Im in a bad enough mood to make a Happy Meal cry.

Do not FUCKING TOUCH my stuff.
I don't care if you think I'm messy or unorganized. There is method to my madness. I don't have fit into your little fucking bubble of neatness, I'm not your husband and I'm not your son. I HAD AN ORDER. There was a place for everything and I knew where it all was. It seemed chaotic to you, but I LIKE my chaos. So STAY THE FUCK OUT OF IT. I don't even mind that you wanted it a little neater. I understand that you were following up on your threat in order to "Teach me a lesson." But First of all, It wasn't gross or dirty, just unorganized.
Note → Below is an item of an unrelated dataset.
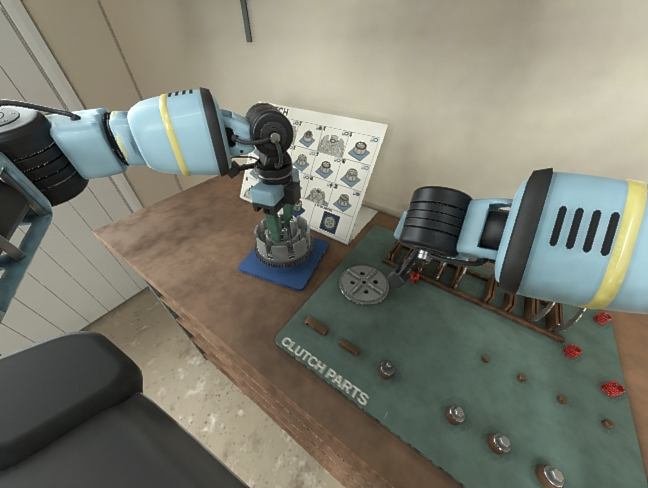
THAT'S HOW I FUCKING ROLL. Second, there are a few COMMON FUCKING SENSE things I'd like to point out. Such as:
If the fucking FISH FOOD is next to the fucking FISH TANK, LEAVE IT THERE!
If the coins are meticulously sorted into dollars, by value, and seperated from one another, LEAVE THEM THERE!
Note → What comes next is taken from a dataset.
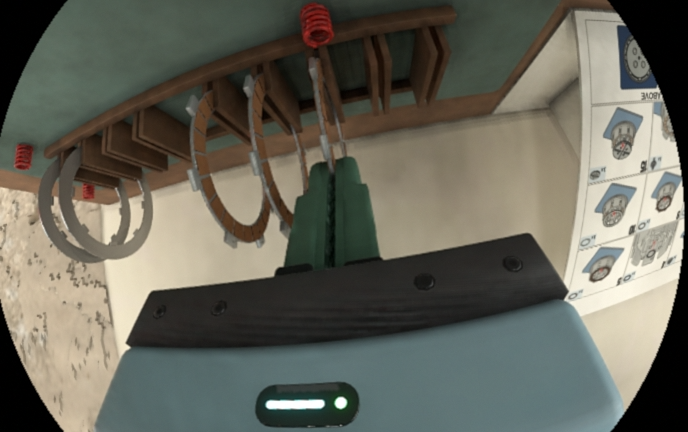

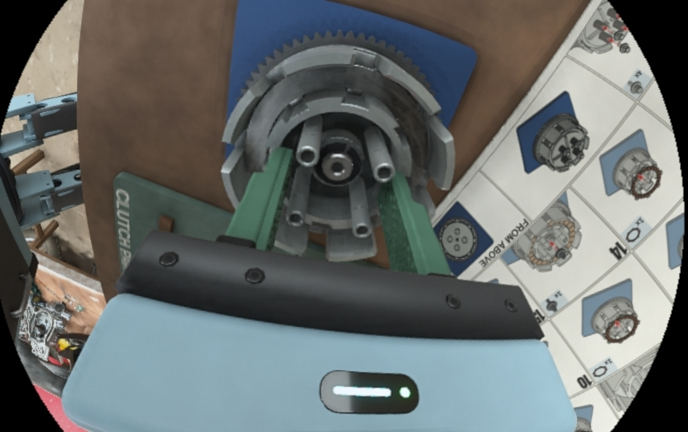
If I have silly decorations like a traffic cone in the corner, LEAVE IT THERE!
If there's a book that I'm OBVIOUSLY reading on my bed, LEAVE IT THERE!
If ALL my dirty clothes are in a pile in the corner waiting to be washed, don't make that job more tedious than it is. LEAVE THEM THERE!
Don't put the WET FUCKING BOX on the bed that I have to SLEEP IN!
If I have my wrist bands, rings, and necklaces together in one spot, don't you think that might be WHERE THEY FUCKING GO?!
There's so much more I could bitch about. You fucking DESTROYED my dis-organized organization. And just so you know, I put everything back where it belonged anyway. All you managed to do was ruin a couple boxes and find some trash that I didn't notice.
I do have to mention one more thing. This one almost put me over the edge because it showed a COMPLETE disreguard for my things and what you were doing with them (Second only to puting my Video Camera in the WET FUCKING BOX). I had a bunch of little green sticky notes that my best friend had hidden throughout the books she gave me for my birthday. I'll admit they were silly, saying sweet things like "Happy Birthday" "I miss you" and "You're awesome". But despite the sillyness they were an amazing gesture and it made my day every time I came across one. I had every single one saved on my dresser. And guess where they wound up? You got it: The wet FUCKING box. Ruined all of them. That's why you're getting a big FUCK YOU for christmas, you bimbo.

Sorry about all that, and please excuse the language. I had to vent.
I'll probably put up a happier post soon, I want to tell you all about my puppy Chronic and what I've been up to lately. Thanks for dealing with my rant, I love you guys.